Mi alzo e mi affaccio alla finestra. La notte rende tutto più chiaro
grazie alla sua quiete surreale. E le fantasie più segrete prendono
forma dai miei incubi nascosti. Mi porto la mano all'inguine. Già! Non
posso farci nulla. La sogno, la sogno ancora. La sua vulva così
profumata, così umida, così aperta e dischiusa al tocco delle mie labbra
e della mia lingua. La penso, mi tocco e subito mi divien duro,
nonostante sia passato un anno, nonostante mi abbia detto addio.
Ma
in fondo la desidero ancora e forse ancor più di prima. Gia la
rimpiangevo appena salito in auto lasciandomela alle spalle! E questa
sera la voglia è ancora più forte. Voglia dei suoi occhi, voglia dei
suoi sorrisi, voglia dei suoi ansimi, voglia dei suoi baci!
“Avrà più di quarant'anni e certi applausi ormai son dovuti per amore, non incontrarlo mai.”
In notti come queste la malinconia, la nostalgia, porta a ripensare al
proprio passato, a tirare le somme. E a piangere per lei!

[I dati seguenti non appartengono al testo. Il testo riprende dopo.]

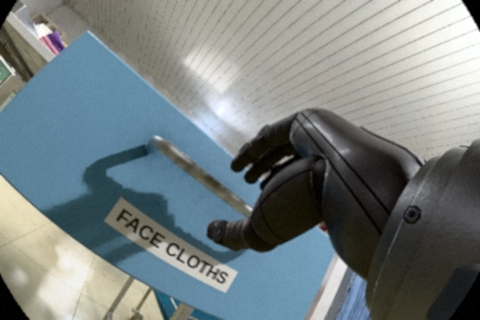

Chiara, cosce
di una notte mai più riviste, uscendo dal mio letto ancora caldo di
orgasmo, me lo aveva detto. L'aveva intuito. Scopare per dimenticare non
è una gran cosa, anche se al momento sembra tutto perfetto! Ma io non
le diedi ascolto. E cercai nelle fiche altrui una soluzione per la
perdita della sua, l'unica che in fondo mi abbia mai veramente
emozionato.
Conobbi donne che si concessero per speranza, per
follia, per compatimento, per ubriachezza. Pagai, perfino, per un'ora di
oblio. Più e più volte! Ma nessuna, nessuna, mai come lei.
“Stava li nel suo sorriso a guardar passare i tram, vecchia pista da elefanti stesa sopra al macadam.”

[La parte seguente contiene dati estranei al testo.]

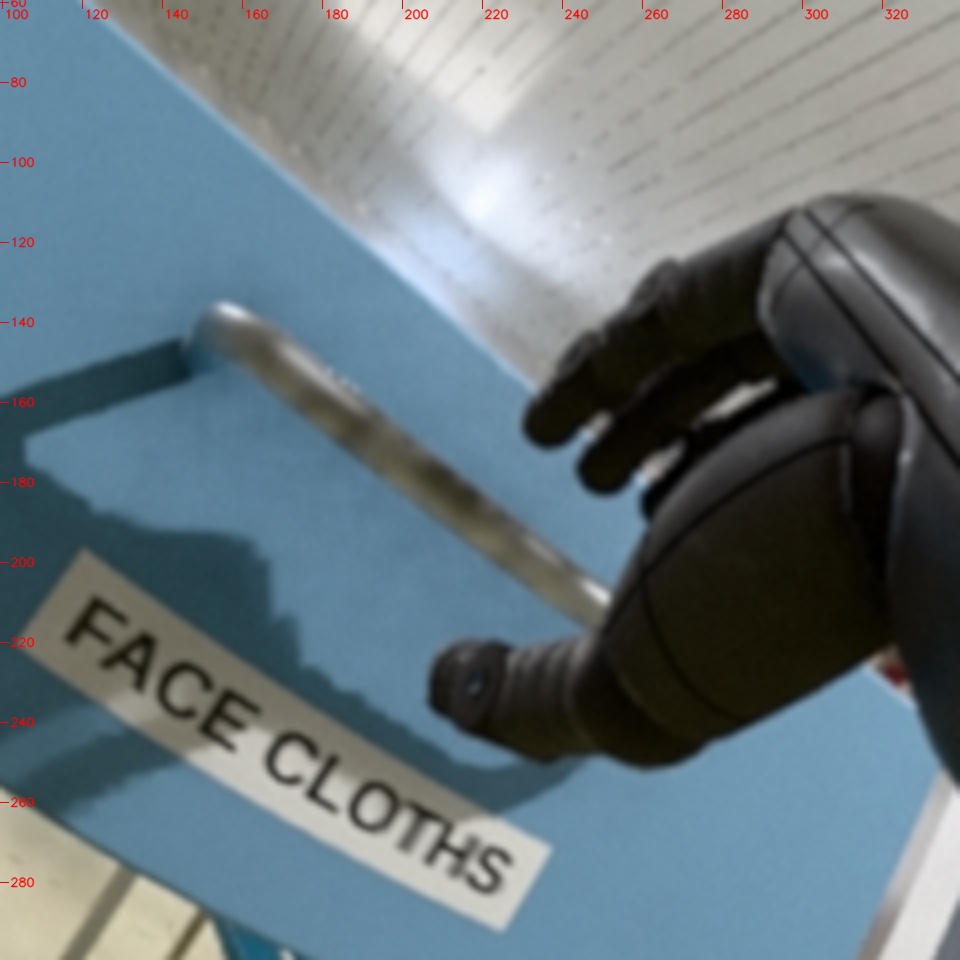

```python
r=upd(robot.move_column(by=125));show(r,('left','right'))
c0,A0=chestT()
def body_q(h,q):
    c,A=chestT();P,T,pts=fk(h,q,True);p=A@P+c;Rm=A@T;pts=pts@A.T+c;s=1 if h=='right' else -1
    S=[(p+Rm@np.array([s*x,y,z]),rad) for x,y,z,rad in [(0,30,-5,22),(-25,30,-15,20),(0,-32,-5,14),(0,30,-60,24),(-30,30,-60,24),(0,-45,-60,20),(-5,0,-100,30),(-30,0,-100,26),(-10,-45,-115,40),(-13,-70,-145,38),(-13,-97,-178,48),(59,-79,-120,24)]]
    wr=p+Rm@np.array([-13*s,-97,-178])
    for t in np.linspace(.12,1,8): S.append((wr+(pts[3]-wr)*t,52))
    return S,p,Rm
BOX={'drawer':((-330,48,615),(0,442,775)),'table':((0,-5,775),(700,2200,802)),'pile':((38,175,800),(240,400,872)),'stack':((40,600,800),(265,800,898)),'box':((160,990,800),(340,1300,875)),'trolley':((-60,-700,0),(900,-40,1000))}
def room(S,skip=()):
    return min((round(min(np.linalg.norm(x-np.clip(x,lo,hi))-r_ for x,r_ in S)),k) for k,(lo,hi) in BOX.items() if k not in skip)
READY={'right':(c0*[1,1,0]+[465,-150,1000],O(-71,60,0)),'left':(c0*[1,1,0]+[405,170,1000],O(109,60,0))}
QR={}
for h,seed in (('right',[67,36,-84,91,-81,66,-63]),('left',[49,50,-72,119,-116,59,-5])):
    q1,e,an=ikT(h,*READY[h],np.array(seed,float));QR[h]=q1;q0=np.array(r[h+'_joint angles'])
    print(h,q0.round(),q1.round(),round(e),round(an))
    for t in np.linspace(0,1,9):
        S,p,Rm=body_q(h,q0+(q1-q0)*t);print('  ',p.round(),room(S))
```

Un'auto passa lentamente sul selciato della strada. Sorrido mestamente
agli scherzi del destino. Dall'abitacolo, fugace esecuzione, sento la
voce di Paolo Conte. E' un attimo, ma tanto basta a farmi sentire come
lo sparring partner della sua canzone.
Solo, nel mio bilocale
silenzioso, a sognare ancora le sue calde labbra scivolare lungo il mio
sesso, come quei primi giorni a Parigi nell'appartamentino di rue St
Martin.
Solo, nel mio bilocale silenzioso, mentre ancora ho addosso
l'odore dell'ultima puttana di turno, vuoto miraggio di un oblio
inconsistente.
Solo, nel mio bilocale silenzioso, pensando a come sarebbe stato averla ancora una volta al mio fianco.
Solo, nel mio bilocale silenzioso, a richiedere alla sorte la
concessione di un'ultima ora di passione con lei, per poi morire
soddisfatto.
Ma son solo, solo con il mio sorriso, le mie sigarette, le mie birre e un album di fotografie carico di ricordi!